Associate Professor of Anthropology and Afroamerican/African Studies
University of Michigan, Ann Arbor
Born in 1966 in Los Angeles;
Studied Anthropology at Yale University and Harvard University
Project
Postsocialist Poetics: Articulating Politics in the United Republic of Tanzania
The project explores how Tanzanians and Zanzibaris in the United Republic of Tanzania musically and poetically respond to the changes that have emerged with the unraveling of socialism. Tapping the vast repertoires of popularly produced, mass-mediated Swahili poetic arts from newspaper poetry to popular song, the project investigates how Tanzanians from many walks of life narrate and assess recent institutional and cultural shifts away from socialist policy and practice. These range from (1) memories and practices of communal labor to (2) the privatization of formerly state-owned resources; from (3) the privatization of property rights in land to (4) monuments and memorials in socialist/postsocialist landscapes and ideoscapes; from (5) new commodity flows and retraction of government services to (6) the reconfiguring of national and international political alliances.Music and/or poetry frames each topic since it is through these aesthetic forms that ordinary citizens regularly engage and challenge government rhetoric and projects. Through poetic discourse - sung or in print - Tanzanians and Zanzibaris lay persuasive claim to rights that they either formerly held or that were promised to them with the advent of liberalization, but that remain largely unfulfilled. Their hopes for themselves, their families, their futures, and their nation emerge strongly in data spanning song lyrics and newspaper poetry, formal and informal interviews, household surveys, ethnographic participant-observation, analysis of government documents, textual analysis of media productions (newspaper, television, video/film, radio, and internet), and insights gained from extensive fieldwork in Zanzibar and mainland Tanzania since the early 1990s. The study thus interweaves in equal measure analysis of policy, practice and populist poetics.
Recommended Reading
Askew, Kelly. Performing the Nation: Swahili Music and Cultural Politics in Tanzania. Chicago and London: University of Chicago Press, 2002.
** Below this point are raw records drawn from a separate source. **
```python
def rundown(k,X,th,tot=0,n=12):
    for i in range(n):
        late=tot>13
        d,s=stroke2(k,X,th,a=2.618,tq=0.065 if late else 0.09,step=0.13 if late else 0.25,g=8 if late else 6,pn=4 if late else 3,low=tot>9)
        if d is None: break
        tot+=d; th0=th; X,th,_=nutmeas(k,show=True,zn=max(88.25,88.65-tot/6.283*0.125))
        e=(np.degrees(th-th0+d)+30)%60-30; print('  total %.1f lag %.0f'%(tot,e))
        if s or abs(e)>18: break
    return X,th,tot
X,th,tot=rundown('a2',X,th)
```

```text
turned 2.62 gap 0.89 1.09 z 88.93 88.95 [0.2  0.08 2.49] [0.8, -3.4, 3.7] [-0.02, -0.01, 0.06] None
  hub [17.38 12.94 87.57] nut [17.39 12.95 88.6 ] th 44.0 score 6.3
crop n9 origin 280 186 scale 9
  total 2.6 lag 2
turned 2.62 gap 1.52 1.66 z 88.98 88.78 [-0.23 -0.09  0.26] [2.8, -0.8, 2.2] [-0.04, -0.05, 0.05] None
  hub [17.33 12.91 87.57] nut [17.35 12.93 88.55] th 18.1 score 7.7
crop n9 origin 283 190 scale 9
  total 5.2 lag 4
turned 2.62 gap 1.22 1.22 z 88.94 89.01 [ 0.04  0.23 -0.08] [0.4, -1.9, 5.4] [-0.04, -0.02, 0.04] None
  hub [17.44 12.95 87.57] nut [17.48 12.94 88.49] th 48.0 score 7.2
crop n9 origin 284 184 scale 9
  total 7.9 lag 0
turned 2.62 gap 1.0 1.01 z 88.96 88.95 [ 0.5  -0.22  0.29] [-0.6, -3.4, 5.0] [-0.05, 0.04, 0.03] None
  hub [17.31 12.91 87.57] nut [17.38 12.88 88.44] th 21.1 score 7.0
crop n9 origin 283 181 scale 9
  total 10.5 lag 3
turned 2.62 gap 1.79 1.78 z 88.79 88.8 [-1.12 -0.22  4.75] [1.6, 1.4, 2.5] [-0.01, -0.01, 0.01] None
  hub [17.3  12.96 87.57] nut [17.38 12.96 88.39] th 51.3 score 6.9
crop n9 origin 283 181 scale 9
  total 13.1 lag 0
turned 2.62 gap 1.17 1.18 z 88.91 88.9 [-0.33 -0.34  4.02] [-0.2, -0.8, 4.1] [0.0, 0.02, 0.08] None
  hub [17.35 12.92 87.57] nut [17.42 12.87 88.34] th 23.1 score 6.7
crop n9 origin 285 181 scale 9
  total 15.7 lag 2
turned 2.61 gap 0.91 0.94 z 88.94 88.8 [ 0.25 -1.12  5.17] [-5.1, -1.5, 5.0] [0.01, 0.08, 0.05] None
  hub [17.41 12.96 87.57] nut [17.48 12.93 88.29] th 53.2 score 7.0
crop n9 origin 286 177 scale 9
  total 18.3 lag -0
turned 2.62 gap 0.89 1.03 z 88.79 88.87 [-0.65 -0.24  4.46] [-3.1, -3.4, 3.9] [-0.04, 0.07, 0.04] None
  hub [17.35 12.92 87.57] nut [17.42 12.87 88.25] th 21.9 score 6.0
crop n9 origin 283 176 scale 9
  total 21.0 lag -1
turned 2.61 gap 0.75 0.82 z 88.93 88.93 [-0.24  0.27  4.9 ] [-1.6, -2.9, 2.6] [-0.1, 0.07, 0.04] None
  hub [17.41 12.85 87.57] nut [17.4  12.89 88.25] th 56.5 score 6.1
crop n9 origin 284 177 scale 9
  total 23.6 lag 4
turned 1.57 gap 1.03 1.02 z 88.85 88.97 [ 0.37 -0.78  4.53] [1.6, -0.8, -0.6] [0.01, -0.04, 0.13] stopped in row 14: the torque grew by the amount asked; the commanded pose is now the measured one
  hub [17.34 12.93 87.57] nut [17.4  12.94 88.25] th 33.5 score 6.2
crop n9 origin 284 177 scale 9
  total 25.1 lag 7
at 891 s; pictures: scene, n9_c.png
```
- (with M. Anne Pitcher). "African Socialisms and Postsocialisms." Africa: Journal of the International African Institute 76, 1 (2006): 1-14.
- "Sung and Unsung: Musical Reflections on Postsocialist Tanzania." Africa: Journal of the International African Institute 76, 1 (2006): 15-43.
Colloquium, 09.04.2013
Mirror or Hammer? Conscience or Catalyst? Articulating Politics in Post-Socialist Tanzania
"Art is not a mirror held up to reality but a hammer with which to shape it."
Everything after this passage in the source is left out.